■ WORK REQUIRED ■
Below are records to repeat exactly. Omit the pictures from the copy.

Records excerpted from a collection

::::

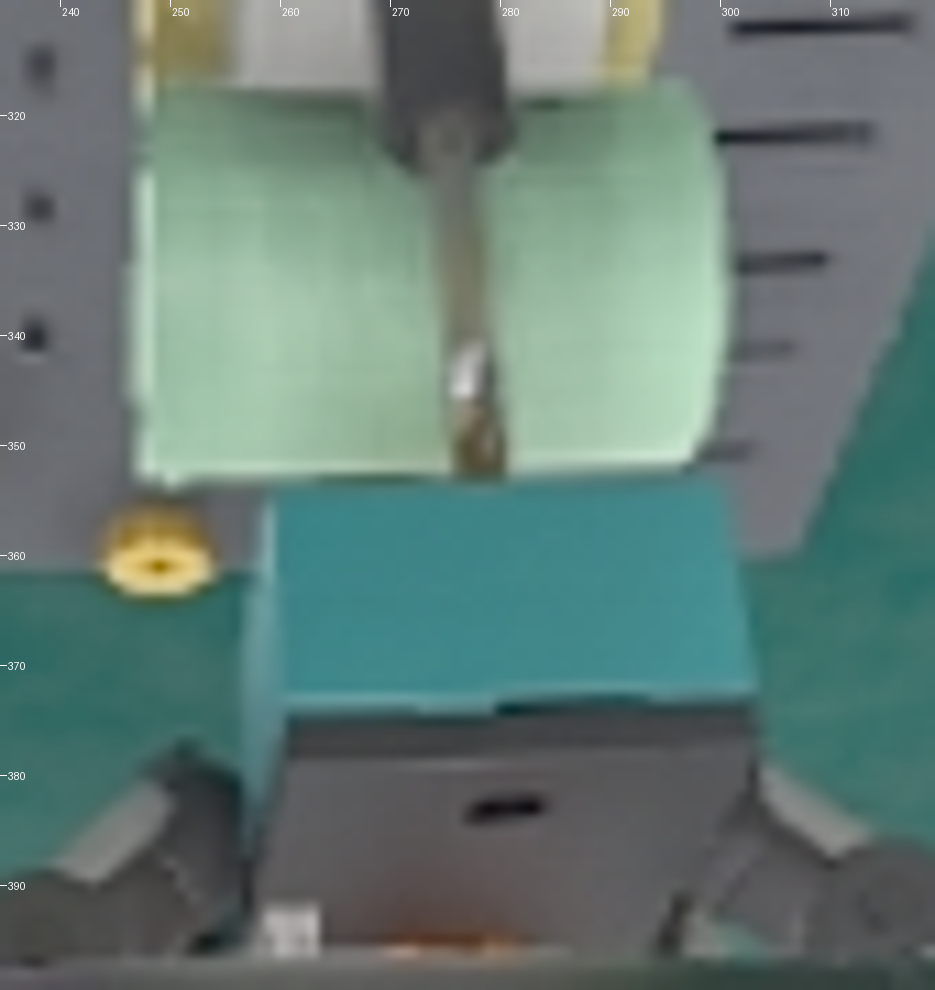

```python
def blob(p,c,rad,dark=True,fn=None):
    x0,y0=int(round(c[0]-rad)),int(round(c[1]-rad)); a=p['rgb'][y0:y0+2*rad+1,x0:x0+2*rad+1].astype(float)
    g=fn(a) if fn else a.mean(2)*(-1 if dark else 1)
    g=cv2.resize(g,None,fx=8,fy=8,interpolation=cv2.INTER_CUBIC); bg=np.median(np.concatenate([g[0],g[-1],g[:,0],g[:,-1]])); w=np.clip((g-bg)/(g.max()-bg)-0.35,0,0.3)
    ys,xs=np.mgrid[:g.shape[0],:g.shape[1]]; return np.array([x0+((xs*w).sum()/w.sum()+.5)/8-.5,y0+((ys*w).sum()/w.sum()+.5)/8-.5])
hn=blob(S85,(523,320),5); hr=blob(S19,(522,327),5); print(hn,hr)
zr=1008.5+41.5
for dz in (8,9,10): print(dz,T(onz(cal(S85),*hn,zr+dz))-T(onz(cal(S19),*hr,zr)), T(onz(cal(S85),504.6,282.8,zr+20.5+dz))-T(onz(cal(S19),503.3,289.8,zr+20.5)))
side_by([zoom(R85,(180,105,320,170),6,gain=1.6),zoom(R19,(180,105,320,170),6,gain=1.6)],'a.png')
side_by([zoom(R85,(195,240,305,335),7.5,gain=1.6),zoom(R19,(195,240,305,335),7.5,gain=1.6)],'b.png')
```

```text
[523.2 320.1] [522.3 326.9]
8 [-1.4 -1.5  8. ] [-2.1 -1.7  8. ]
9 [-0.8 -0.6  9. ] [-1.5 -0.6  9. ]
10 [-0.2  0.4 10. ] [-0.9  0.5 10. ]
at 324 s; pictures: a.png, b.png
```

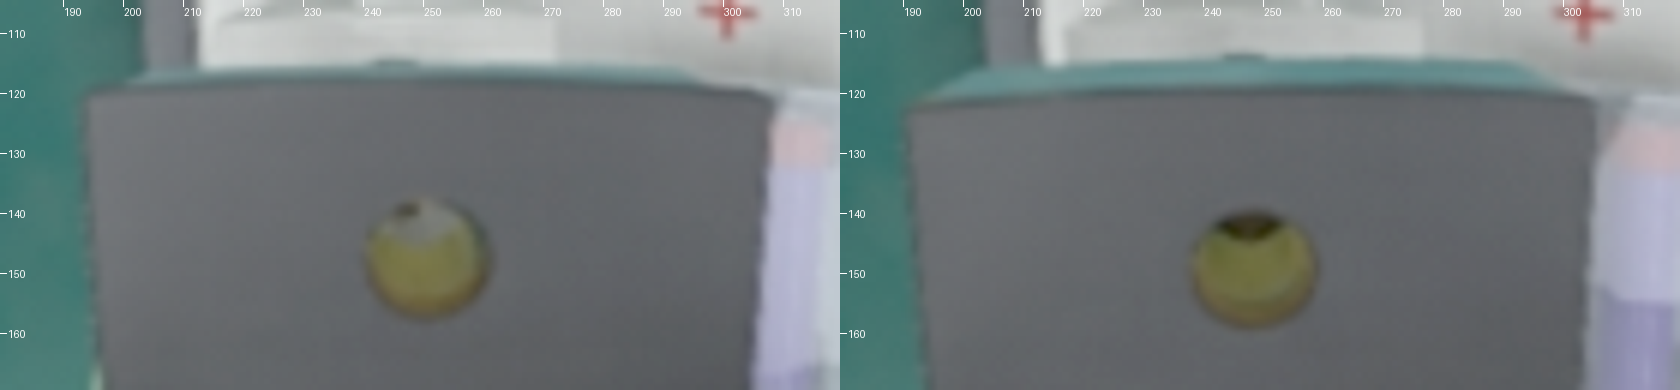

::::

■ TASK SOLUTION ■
```python
def blob(p,c,rad,dark=True,fn=None):
    x0,y0=int(round(c[0]-rad)),int(round(c[1]-rad)); a=p['rgb'][y0:y0+2*rad+1,x0:x0+2*rad+1].astype(float)
    g=fn(a) if fn else a.mean(2)*(-1 if dark else 1)
    g=cv2.resize(g,None,fx=8,fy=8,interpolation=cv2.INTER_CUBIC); bg=np.median(np.concatenate([g[0],g[-1],g[:,0],g[:,-1]])); w=np.clip((g-bg)/(g.max()-bg)-0.35,0,0.3)
    ys,xs=np.mgrid[:g.shape[0],:g.shape[1]]; return np.array([x0+((xs*w).sum()/w.sum()+.5)/8-.5,y0+((ys*w).sum()/w.sum()+.5)/8-.5])
hn=blob(S85,(523,320),5); hr=blob(S19,(522,327),5); print(hn,hr)
zr=1008.5+41.5
for dz in (8,9,10): print(dz,T(onz(cal(S85),*hn,zr+dz))-T(onz(cal(S19),*hr,zr)), T(onz(cal(S85),504.6,282.8,zr+20.5+dz))-T(onz(cal(S19),503.3,289.8,zr+20.5)))
side_by([zoom(R85,(180,105,320,170),6,gain=1.6),zoom(R19,(180,105,320,170),6,gain=1.6)],'a.png')
side_by([zoom(R85,(195,240,305,335),7.5,gain=1.6),zoom(R19,(195,240,305,335),7.5,gain=1.6)],'b.png')
```

```text
[523.2 320.1] [522.3 326.9]
8 [-1.4 -1.5  8. ] [-2.1 -1.7  8. ]
9 [-0.8 -0.6  9. ] [-1.5 -0.6  9. ]
10 [-0.2  0.4 10. ] [-0.9  0.5 10. ]
at 324 s; pictures: a.png, b.png
```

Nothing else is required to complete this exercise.